ECLI:NL:RBLIM:2017:973
Rechtbank Limburg
- Wraking
- E.P. van Unen
- P. Hoekstra
- M.A. Teeuwissen
- Rechtspraak.nl
Wraking van een rechter wegens vermeende vooringenomenheid in een strafzaak
Op 6 februari 2017 heeft de wrakingskamer van de Rechtbank Limburg een verzoek tot wraking van mr. M.J.M. Goessen, strafrechter, afgewezen. Het verzoek was ingediend door verzoeker sub 1 en verzoekster sub 2, vertegenwoordigd door advocaat mr. J.M.H. Römkens. De wraking was gebaseerd op de vrees voor vooringenomenheid van de rechter, die zou zijn ontstaan door een opmerking die de rechter had gemaakt tijdens een eerdere zitting.
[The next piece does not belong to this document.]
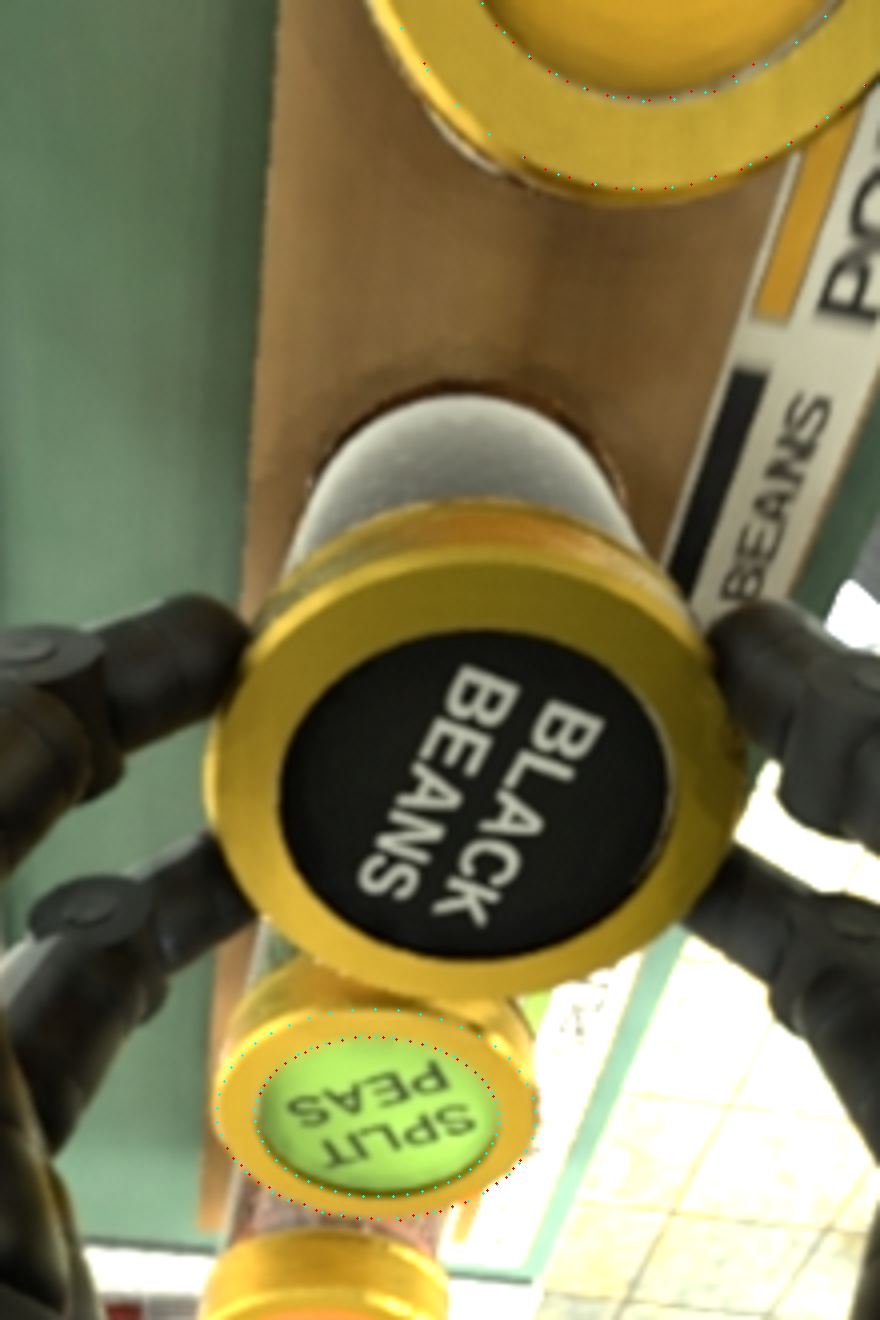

De wrakingskamer ontving op 13 januari 2017 een verzoek tot wraking, maar de rechter had al eerder op 16 januari 2017 aangegeven niet in het verzoek te berusten en gehoord te willen worden. De mondelinge behandeling vond plaats op 26 januari 2017, waar zowel de verzoekers als de rechter aanwezig waren.
De wrakingskamer beoordeelde eerst de ontvankelijkheid van het verzoek. Volgens artikel 513 van het Wetboek van Strafvordering dient een verzoek tot wraking tijdig te worden ingediend, zodra de feiten of omstandigheden die de onpartijdigheid van de rechter in gevaar kunnen brengen, bekend zijn. De wrakingskamer concludeerde dat het verzoek te laat was ingediend, omdat de opmerking van de rechter die aanleiding gaf tot het verzoek al eerder was gemaakt tijdens een zitting op 2 november 2016. Verzoekers stelden echter dat zij pas bij de oproeping voor de behandeling van hun bezwaarschrift beseften dat dezelfde rechter de zaak zou voorzitten, en dat zij daarom tijdig hadden gewraakt.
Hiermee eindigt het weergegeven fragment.